Les spécifications techniques doivent décrire l’architecture matérielle et logicielle, les serveurs, la base de données, le réseau, la sécurité, le dimensionnement, les performances attendues et l’intégration dans l’environnement informatique de la DGI. Elles doivent aussi définir le modèle relationnel de données, les clés d’identification et les relations entre comptes, titulaires, institutions et mises à jour.
Elles comprennent en outre un plan de sécurité et de protection des données couvrant le chiffrement, l’anonymisation, l’authentification, la gestion des habilitations, la conservation, l’archivage et la suppression des données, ainsi que les mécanismes de sauvegarde, de continuité et de reprise d’activité. Les modalités d’exploitation et de maintenance doivent traiter la supervision technique, la gestion des incidents, les mises à jour, les évolutions, le support, la formation des utilisateurs et l’assistance opérationnelle.
Le titulaire doit rédiger le cahier des charges de réalisation du projet, comprenant les spécifications fonctionnelles et techniques, l’estimation budgétaire ou prévisionnelle, le calendrier de réalisation et les critères de sélection des futurs candidats.
Les livrables attendus sont :
- Un rapport de cadrage ;
- Un rapport d’étude de faisabilité ;
- Les spécifications fonctionnelles détaillées ;
- Les spécifications techniques ;
- Le cahier des charges de réalisation, incluant l’estimation budgétaire.

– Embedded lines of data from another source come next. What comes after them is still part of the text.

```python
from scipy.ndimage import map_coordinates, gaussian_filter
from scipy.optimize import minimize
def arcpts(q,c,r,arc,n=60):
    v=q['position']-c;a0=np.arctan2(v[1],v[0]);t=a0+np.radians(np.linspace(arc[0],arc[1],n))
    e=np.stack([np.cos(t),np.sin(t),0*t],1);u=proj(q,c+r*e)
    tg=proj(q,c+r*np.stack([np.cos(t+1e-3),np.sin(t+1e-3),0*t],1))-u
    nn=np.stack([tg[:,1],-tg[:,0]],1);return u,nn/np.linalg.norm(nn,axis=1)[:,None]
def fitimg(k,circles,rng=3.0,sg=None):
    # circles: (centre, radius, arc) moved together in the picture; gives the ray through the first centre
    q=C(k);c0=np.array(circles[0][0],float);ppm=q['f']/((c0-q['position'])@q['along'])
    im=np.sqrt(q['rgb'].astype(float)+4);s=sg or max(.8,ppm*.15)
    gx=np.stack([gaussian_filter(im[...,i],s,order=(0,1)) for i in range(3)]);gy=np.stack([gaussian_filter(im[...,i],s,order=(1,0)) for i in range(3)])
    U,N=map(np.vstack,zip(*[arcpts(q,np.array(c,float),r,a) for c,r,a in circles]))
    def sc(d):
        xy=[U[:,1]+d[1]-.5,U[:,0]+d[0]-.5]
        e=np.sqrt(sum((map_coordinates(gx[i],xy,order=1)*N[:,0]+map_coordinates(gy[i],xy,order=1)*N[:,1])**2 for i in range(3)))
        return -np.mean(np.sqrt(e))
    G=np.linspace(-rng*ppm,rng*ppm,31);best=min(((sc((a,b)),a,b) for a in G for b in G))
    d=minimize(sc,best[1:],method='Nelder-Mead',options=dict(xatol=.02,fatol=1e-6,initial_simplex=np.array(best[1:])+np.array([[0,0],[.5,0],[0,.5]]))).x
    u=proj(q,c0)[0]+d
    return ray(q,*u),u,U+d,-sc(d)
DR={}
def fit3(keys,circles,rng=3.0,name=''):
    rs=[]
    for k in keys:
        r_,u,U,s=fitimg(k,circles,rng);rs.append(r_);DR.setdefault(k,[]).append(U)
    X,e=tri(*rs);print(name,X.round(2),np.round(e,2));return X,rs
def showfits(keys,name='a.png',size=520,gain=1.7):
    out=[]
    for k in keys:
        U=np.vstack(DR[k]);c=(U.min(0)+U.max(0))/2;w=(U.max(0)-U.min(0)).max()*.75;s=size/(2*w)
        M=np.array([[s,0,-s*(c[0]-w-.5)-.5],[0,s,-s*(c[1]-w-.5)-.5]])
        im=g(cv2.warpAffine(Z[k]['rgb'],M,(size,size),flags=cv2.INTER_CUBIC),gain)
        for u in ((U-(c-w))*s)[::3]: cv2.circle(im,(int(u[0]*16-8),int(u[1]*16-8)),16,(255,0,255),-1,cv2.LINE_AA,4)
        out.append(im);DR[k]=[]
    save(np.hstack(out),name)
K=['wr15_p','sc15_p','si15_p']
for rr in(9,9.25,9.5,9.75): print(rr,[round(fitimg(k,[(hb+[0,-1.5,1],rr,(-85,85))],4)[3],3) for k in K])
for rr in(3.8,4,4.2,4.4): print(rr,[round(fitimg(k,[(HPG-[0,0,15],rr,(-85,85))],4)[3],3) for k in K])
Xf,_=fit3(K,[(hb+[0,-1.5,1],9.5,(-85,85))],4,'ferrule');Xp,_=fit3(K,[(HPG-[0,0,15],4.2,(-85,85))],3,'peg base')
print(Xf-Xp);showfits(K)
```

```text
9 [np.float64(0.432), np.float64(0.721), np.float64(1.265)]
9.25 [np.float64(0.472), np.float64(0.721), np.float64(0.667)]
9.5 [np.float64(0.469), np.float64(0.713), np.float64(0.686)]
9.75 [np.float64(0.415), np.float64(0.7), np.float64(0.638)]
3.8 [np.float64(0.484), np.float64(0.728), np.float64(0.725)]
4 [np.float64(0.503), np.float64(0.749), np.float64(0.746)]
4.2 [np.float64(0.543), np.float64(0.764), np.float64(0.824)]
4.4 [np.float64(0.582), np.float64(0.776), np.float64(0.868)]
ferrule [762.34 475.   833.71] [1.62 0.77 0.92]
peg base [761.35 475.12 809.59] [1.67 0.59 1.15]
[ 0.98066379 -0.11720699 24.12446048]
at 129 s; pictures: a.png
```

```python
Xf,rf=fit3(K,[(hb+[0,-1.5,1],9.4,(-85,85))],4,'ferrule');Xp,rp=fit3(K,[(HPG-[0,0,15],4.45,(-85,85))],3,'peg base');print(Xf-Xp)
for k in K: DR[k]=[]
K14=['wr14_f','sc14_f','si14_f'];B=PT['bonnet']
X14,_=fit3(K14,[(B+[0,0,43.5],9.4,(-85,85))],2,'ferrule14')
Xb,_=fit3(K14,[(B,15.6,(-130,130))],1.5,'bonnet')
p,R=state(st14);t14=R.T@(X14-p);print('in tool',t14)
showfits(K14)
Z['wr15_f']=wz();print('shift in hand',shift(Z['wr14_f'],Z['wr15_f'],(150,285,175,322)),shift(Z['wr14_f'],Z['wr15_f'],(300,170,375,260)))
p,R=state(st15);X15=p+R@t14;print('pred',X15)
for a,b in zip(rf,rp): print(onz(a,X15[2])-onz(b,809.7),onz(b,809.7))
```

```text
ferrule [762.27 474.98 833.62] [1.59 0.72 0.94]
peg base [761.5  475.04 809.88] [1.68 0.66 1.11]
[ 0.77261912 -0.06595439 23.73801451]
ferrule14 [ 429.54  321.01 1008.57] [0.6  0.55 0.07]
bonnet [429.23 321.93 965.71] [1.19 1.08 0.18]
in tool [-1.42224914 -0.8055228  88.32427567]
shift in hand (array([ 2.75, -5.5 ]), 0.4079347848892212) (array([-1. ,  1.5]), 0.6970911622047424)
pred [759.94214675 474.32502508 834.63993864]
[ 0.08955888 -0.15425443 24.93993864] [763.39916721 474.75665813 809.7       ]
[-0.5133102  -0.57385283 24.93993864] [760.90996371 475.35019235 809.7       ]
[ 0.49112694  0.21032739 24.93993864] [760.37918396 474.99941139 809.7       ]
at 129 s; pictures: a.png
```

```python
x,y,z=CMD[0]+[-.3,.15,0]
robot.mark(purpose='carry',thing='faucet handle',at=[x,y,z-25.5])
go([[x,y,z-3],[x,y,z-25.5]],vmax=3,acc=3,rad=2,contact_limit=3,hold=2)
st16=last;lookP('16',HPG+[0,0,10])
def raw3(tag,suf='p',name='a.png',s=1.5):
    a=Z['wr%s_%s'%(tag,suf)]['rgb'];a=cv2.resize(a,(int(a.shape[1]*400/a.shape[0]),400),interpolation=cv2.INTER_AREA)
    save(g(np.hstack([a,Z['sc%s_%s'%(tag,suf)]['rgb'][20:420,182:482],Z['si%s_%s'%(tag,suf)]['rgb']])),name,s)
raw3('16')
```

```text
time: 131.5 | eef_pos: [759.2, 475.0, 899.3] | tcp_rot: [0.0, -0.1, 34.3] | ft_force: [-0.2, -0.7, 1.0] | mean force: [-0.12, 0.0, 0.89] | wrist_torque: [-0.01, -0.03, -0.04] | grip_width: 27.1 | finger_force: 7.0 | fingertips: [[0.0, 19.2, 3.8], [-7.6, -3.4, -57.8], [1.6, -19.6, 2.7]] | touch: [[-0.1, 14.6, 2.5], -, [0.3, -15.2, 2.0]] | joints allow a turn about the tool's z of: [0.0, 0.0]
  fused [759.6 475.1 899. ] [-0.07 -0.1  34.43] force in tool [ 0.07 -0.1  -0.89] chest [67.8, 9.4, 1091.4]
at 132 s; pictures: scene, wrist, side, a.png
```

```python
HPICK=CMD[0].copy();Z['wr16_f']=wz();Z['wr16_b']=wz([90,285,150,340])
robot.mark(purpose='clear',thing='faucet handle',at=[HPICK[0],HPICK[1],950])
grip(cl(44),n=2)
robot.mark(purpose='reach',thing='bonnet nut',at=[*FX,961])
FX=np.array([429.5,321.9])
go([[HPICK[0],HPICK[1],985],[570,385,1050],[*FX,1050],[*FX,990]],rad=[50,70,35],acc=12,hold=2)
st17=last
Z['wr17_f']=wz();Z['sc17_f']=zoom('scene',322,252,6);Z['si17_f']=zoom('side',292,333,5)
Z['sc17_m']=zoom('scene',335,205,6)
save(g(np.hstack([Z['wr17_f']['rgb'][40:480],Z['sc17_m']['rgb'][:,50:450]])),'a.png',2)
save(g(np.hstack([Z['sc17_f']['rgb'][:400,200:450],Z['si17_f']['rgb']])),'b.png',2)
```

La mission est suivie par un groupe de travail de la DGI et fait l’objet de sessions de validation des livrables. Le cabinet travaille sous supervision conjointe de la DGI et du projet SAIF-CI. Une équipe d’au moins trois consultants doit être affectée de façon continue, avec au minimum un chef de mission senior, un expert fiscalité et un expert juriste spécialisé en finances ; le cahier des charges prévoit également un expert en système d’information automatisé. Le chef de mission assure la coordination technique, la méthodologie, le calendrier, la collecte et l’analyse des données, la revue documentaire, les entretiens, les recommandations et la présentation des rapports.